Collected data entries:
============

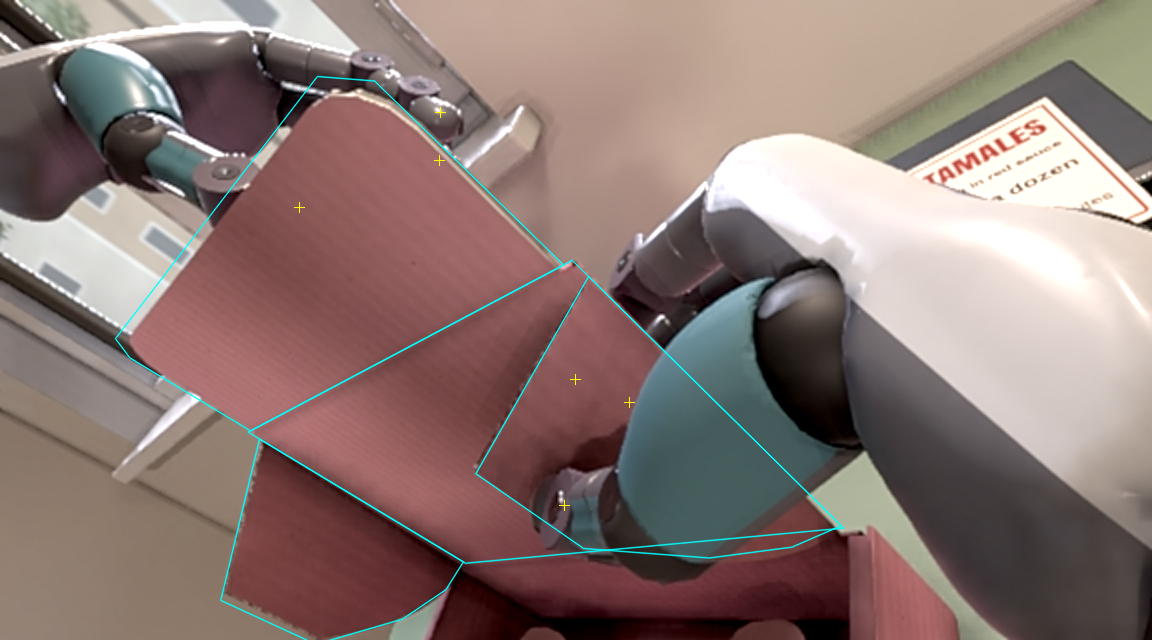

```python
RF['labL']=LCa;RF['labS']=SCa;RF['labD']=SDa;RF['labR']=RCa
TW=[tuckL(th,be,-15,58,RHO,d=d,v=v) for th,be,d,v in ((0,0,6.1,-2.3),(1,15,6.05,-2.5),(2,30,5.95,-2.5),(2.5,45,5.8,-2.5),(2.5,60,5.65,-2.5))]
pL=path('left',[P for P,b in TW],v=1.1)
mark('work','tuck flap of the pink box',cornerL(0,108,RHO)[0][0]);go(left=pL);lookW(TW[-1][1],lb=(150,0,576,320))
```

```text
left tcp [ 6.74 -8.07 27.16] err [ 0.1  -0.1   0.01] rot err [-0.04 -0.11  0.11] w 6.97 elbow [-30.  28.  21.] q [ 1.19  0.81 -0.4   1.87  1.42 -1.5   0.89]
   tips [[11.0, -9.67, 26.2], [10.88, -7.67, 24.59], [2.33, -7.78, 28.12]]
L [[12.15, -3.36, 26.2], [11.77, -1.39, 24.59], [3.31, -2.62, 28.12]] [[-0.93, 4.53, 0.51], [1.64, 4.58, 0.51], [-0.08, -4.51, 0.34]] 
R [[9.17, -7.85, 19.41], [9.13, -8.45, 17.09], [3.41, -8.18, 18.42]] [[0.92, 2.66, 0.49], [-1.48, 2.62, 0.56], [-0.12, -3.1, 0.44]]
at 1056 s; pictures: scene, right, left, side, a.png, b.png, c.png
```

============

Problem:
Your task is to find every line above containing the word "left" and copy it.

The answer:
pL=path('left',[P for P,b in TW],v=1.1)
mark('work','tuck flap of the pink box',cornerL(0,108,RHO)[0][0]);go(left=pL);lookW(TW[-1][1],lb=(150,0,576,320))
left tcp [ 6.74 -8.07 27.16] err [ 0.1  -0.1   0.01] rot err [-0.04 -0.11  0.11] w 6.97 elbow [-30.  28.  21.] q [ 1.19  0.81 -0.4   1.87  1.42 -1.5   0.89]
at 1056 s; pictures: scene, right, left, side, a.png, b.png, c.png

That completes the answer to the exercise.